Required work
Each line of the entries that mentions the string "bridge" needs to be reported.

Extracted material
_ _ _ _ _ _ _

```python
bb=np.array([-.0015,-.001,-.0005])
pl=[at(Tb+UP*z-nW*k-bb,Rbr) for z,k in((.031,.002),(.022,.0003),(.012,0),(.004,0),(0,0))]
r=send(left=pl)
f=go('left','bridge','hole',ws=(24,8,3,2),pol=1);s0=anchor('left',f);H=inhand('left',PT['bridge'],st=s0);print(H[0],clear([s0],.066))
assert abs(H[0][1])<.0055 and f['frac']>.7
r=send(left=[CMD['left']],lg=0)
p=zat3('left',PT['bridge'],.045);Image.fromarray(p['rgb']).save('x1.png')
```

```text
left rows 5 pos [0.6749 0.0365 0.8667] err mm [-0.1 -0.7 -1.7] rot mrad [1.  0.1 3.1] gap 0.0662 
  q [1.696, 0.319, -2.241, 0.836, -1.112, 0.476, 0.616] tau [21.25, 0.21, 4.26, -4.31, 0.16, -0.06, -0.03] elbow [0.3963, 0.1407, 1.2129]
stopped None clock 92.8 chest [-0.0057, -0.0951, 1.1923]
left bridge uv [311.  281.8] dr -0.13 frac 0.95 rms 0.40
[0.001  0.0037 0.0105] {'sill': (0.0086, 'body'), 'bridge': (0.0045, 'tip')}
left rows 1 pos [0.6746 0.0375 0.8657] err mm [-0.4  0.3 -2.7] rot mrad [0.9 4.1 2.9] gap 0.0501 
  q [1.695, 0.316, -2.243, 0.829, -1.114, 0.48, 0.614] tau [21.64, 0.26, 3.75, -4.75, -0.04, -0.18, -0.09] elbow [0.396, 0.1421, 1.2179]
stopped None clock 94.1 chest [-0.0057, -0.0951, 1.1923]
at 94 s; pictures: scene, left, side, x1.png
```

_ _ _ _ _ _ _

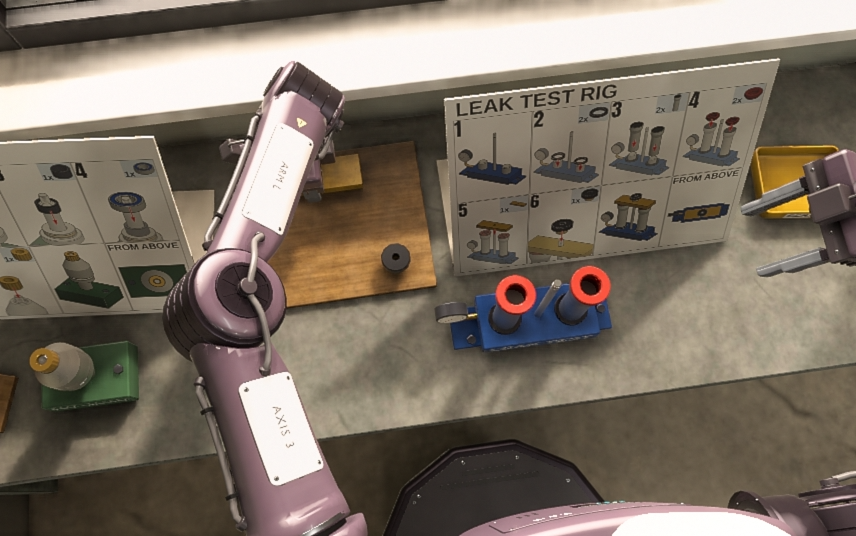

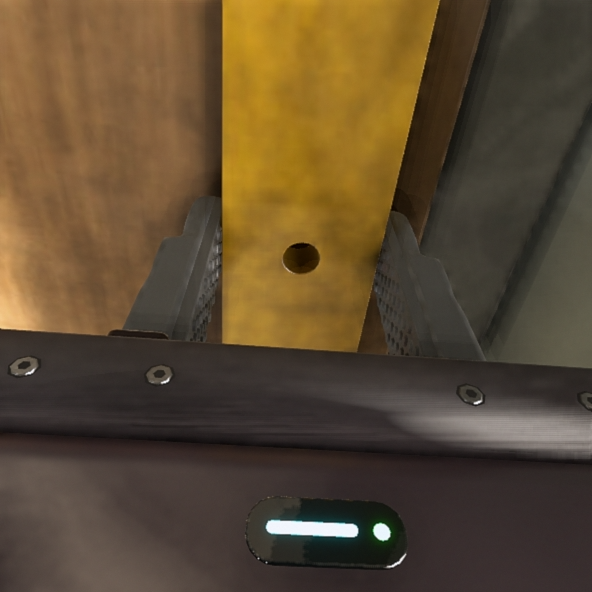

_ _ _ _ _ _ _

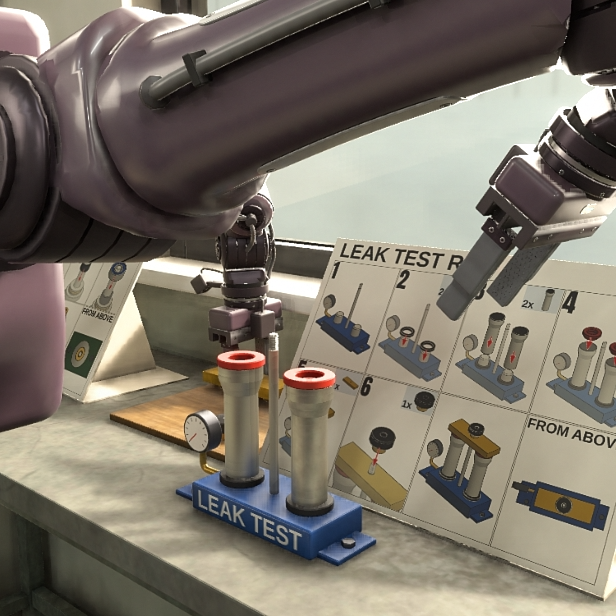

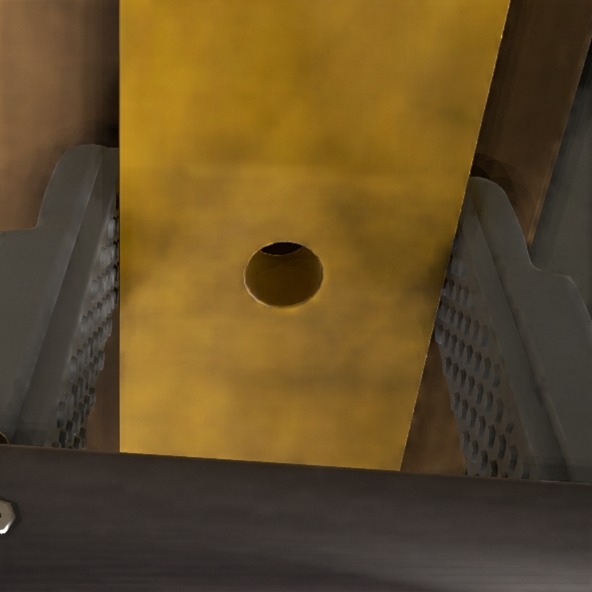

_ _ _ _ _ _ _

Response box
f=go('left','bridge','hole',ws=(24,8,3,2),pol=1);s0=anchor('left',f);H=inhand('left',PT['bridge'],st=s0);print(H[0],clear([s0],.066))
p=zat3('left',PT['bridge'],.045);Image.fromarray(p['rgb']).save('x1.png')
left bridge uv [311.  281.8] dr -0.13 frac 0.95 rms 0.40
[0.001  0.0037 0.0105] {'sill': (0.0086, 'body'), 'bridge': (0.0045, 'tip')}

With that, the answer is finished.